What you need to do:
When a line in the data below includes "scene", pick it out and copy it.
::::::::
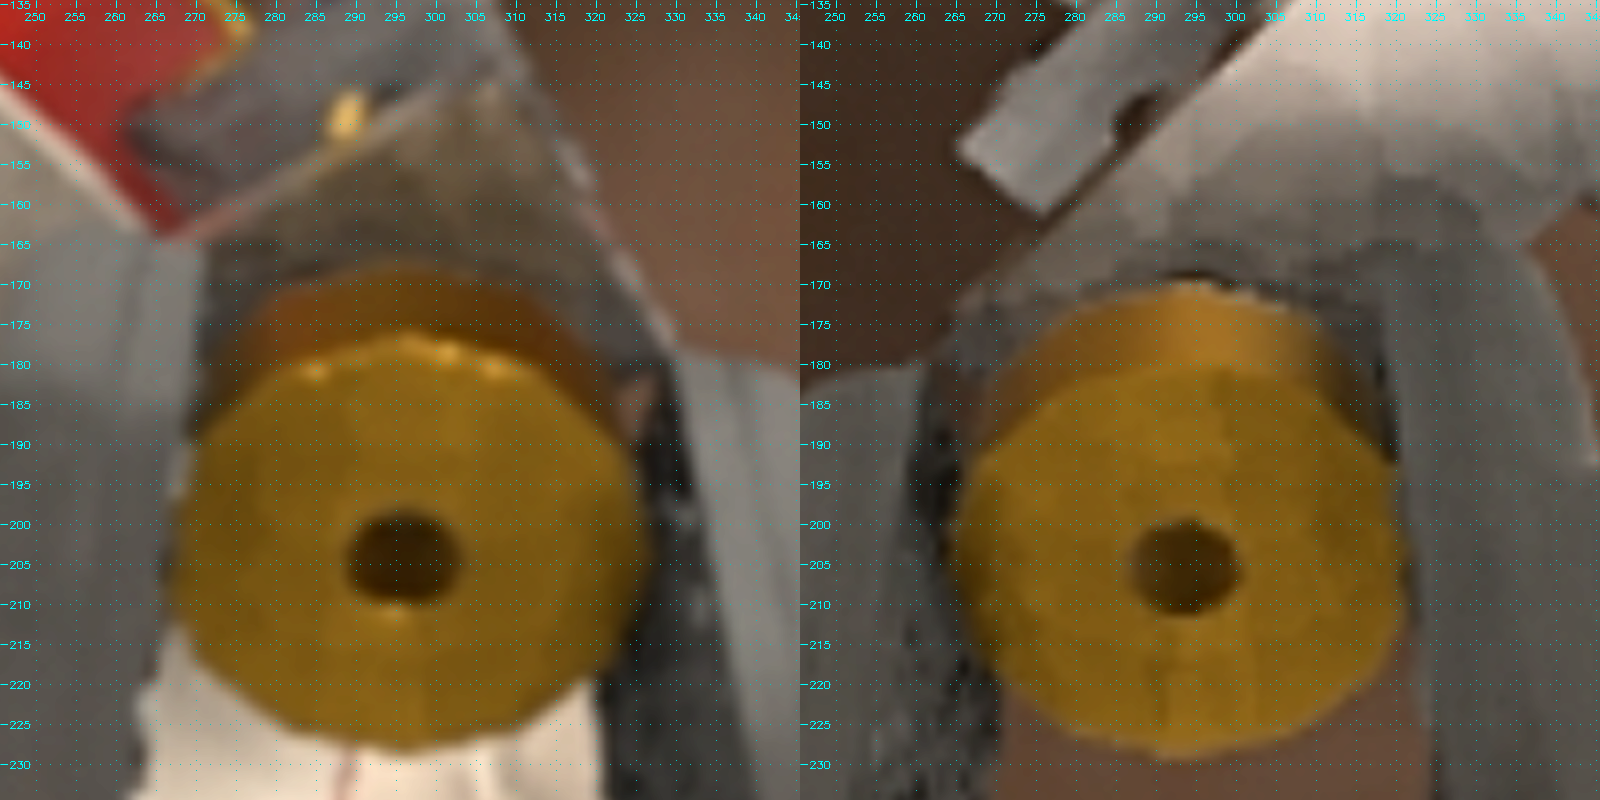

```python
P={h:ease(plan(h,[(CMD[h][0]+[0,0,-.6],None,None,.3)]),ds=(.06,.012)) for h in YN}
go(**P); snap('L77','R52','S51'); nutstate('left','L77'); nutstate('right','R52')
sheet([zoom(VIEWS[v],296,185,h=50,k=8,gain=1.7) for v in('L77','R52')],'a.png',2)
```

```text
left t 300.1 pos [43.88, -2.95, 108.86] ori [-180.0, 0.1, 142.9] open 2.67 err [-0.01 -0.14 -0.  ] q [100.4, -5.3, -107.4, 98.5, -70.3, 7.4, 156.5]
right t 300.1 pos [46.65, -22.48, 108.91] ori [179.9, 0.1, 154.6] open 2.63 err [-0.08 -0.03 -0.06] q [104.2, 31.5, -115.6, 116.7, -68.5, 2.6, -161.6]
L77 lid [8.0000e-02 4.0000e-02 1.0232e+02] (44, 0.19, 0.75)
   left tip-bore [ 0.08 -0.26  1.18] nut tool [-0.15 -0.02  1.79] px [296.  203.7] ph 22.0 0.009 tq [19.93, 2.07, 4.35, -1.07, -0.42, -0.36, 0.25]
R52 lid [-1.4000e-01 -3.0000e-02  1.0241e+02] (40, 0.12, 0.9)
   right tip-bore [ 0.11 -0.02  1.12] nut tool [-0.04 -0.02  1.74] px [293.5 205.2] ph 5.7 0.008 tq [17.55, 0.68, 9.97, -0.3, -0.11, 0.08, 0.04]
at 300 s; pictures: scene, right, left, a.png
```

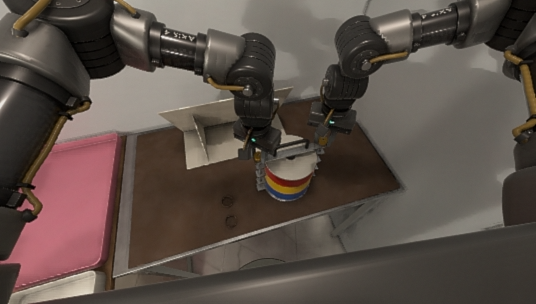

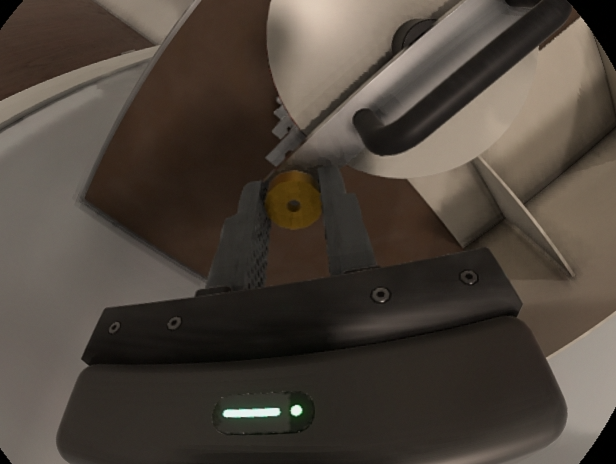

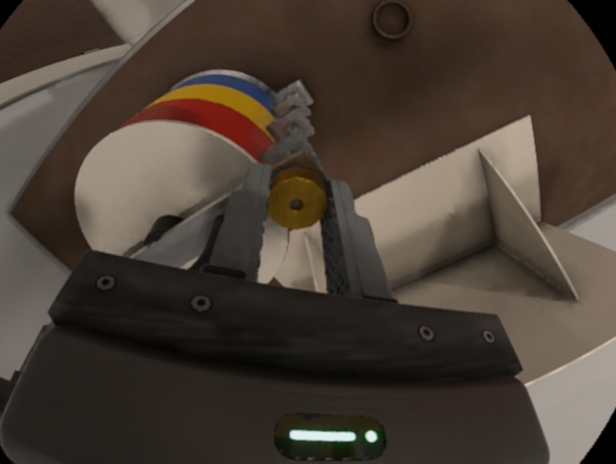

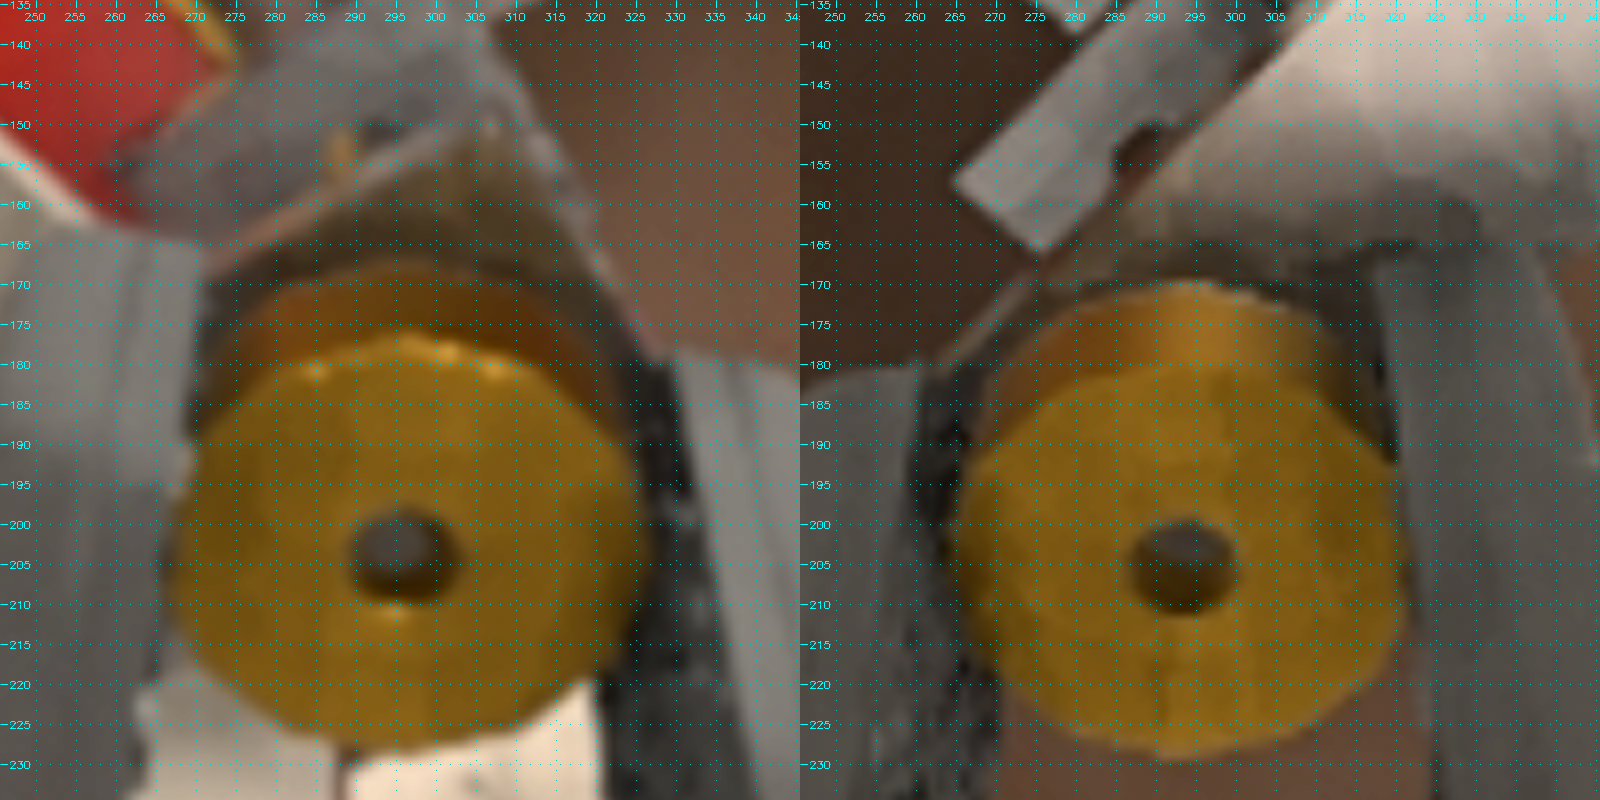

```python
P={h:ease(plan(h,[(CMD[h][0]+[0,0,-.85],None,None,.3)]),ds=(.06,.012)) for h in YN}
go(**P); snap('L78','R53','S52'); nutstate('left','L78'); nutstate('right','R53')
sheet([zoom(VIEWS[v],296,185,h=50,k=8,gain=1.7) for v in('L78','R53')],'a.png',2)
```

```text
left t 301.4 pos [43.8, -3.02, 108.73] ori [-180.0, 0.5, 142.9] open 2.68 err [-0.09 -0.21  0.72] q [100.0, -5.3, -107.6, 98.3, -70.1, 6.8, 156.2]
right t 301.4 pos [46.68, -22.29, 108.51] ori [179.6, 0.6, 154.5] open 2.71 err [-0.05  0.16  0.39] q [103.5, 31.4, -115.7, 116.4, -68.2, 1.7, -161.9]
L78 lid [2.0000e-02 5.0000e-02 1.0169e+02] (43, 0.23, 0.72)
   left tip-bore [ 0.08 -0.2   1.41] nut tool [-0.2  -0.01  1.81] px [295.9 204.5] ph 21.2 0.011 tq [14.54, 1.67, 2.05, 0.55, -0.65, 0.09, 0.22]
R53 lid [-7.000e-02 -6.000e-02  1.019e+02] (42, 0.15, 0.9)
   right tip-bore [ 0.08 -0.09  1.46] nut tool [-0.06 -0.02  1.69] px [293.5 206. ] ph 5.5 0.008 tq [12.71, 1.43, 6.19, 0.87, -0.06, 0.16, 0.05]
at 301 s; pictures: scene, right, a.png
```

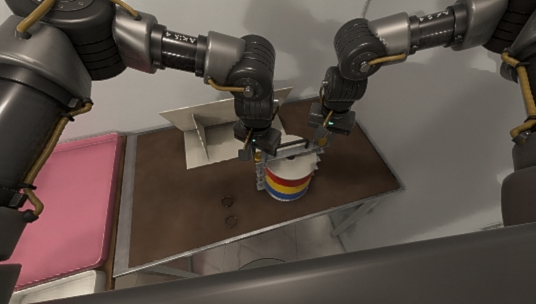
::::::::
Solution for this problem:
at 300 s; pictures: scene, right, left, a.png
at 301 s; pictures: scene, right, a.png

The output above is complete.